Has two sons: Jackson Friedkin with Lesley-Anne Down and Cedric Friedkin with Australian dancer Jennifer Nairn-Smith.
Directed his first opera, "Salome" by Richard Strauss, at the Bavarian State Opera in Munich (2006).
Profiled in "Conversations with Directors: An Anthology of Interviews from Literature/Film Quarterly", E.M. Walker, D.T. Johnson, eds. Lanham, MD: Scarecrow Press, 2008.
He had once been considered by fellow filmmaker Michael Mann for the original role of Hannibal Lecter in Manhunter (1986).
Ex-stepfather of Jérôme Richard.
According to writer/director Larry Cohen, composer Bernard Herrmann was approached by Friedkin to score The Exorcist (1973). After screening the movie to Herrmann, Friedkin said, "I want you to write me a better score than you wrote for Citizen Kane (1941)", to which Herrmann replied, "Then why don't you make a better movie than 'Citizen Kane'?".

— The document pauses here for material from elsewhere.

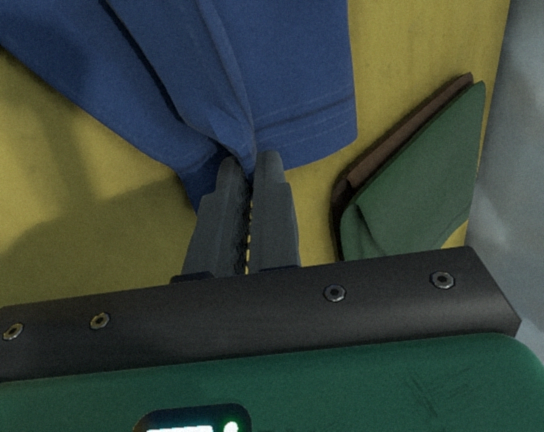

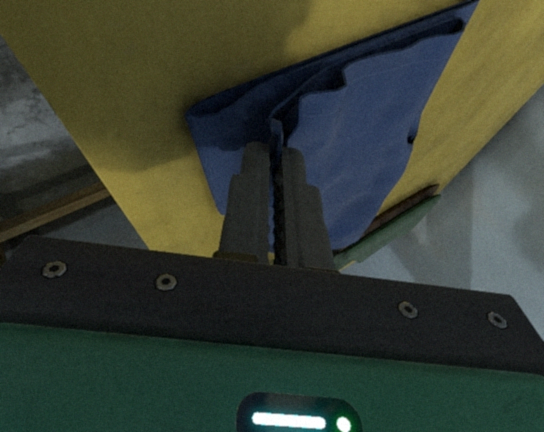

In an interview in Linda Ruth Williams' book "The Erotic Thriller in Contemporary Cinema", Friedkin said that Jade (1995) his favorite of all his films.

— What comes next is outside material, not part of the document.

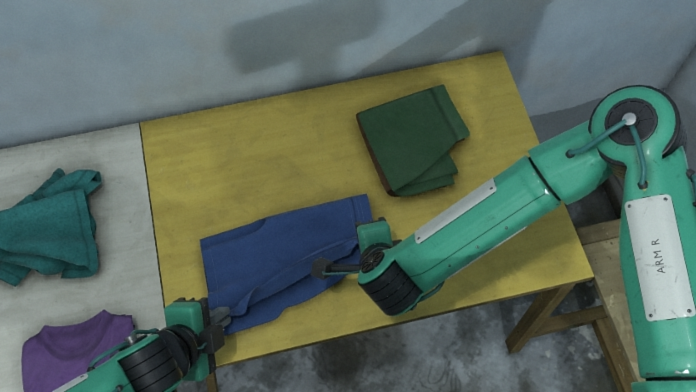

Often goes to extreme lengths to get the desired realism in his scenes. Infamous examples include the illegal car chase from The French Connection (1971) (which employed a stunt driver racing amidst unsuspecting drivers and pedestrians), and his effective tactics to get certain reactions from his actors in The Exorcist (1973) (discharging firearms close to the actors' ears, slapping them in the face, violently yanking them with ropes, etc.).
In 1997 it was announced that 'The Ripper Diaries' that he was scheduled to direct with 'Anthony Hopkins' starring had been put on hold.